Monday, June 21, 2004

I see that Ken Griffey Jr. finally hit his 500th home run yesterday, after having been stuck on number 499 for over a week. Junior becomes only the 20th player in Major League history to reach that plateau.

In days past, the 500 home run mark has conferred instant Hall of Fame status. Indeed, there is no eligible player with 500 or more dingers who's not in the Hall.

One wonders, though, whether it will continue to be a Hall of Fame benchmark. Most people have tagged Griffey for the Hall for years, though his stock has slipped substantially in his past few injury-plagued seasons. But even granting for the sake of argument that Griffey is a Hall of Famer, the list is becoming more and more suspect in an era of smaller ballparks and weaker pitching.

Not many noticed when Rafael Palmiero quietly snuck onto the 500 homer list last season. Indeed, he's currently 11th on the all time list (sitting on 538), ahead of Mickey Mantle. Now don't get me wrong. Palmiero is a fine ballplayer. But does anyone really think Rafael Palmiero is a Hall of Famer?

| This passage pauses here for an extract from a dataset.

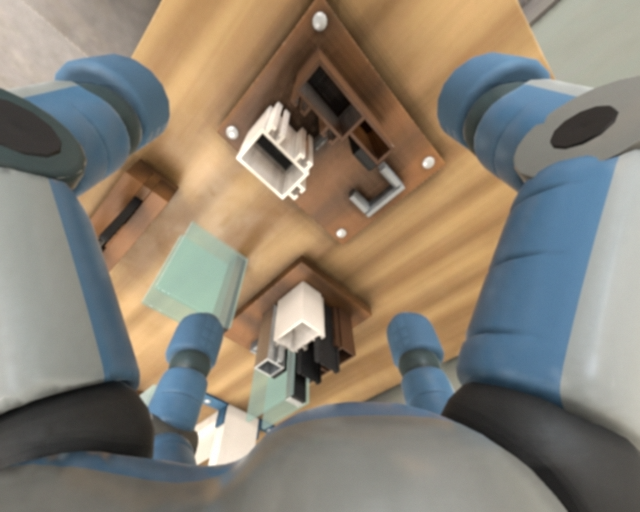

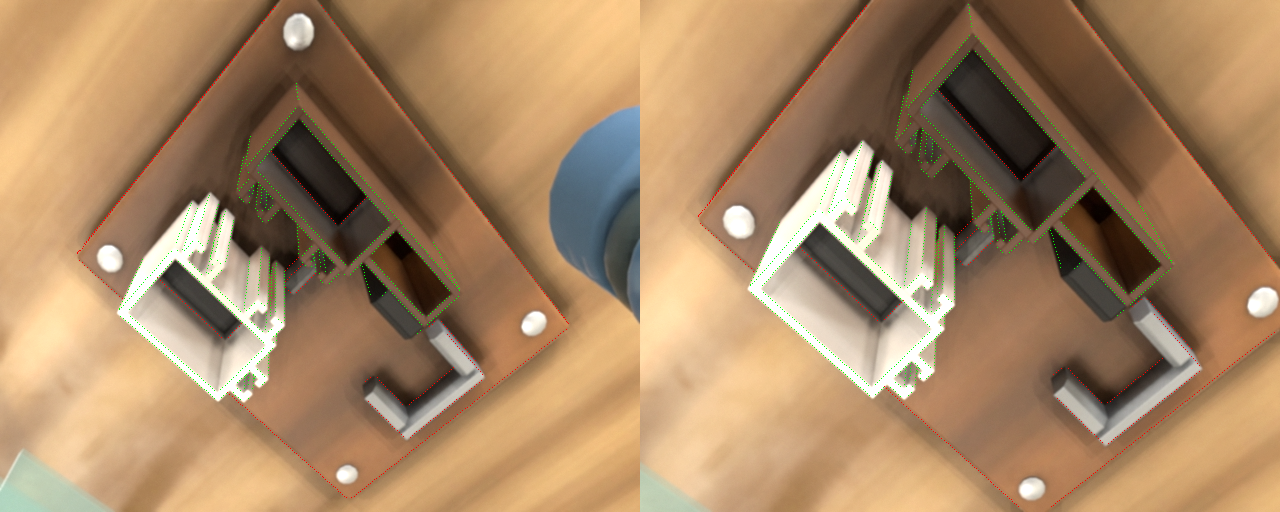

Up until the 1990's, only 14 players had ever reached the 500 homer mark in Major League history. Since the 90's began, six players have already made the list, and Fred McGriff is due to make it in the next month or two (he currently has 493 homers). Juan Gonzalez, Jeff Bagwell, and Frank Thomas are all within striking distance. If Fred McGriff is a Hall of Famer, then so are Joe Carter, Dwight Evans, and about a hundred other guys who aren't currently there.

500 home runs is an impressive accomplishment, no doubt about it. But it is no longer the "magic number" for Hall of Fame entrance that 3000 hits or 300 wins is.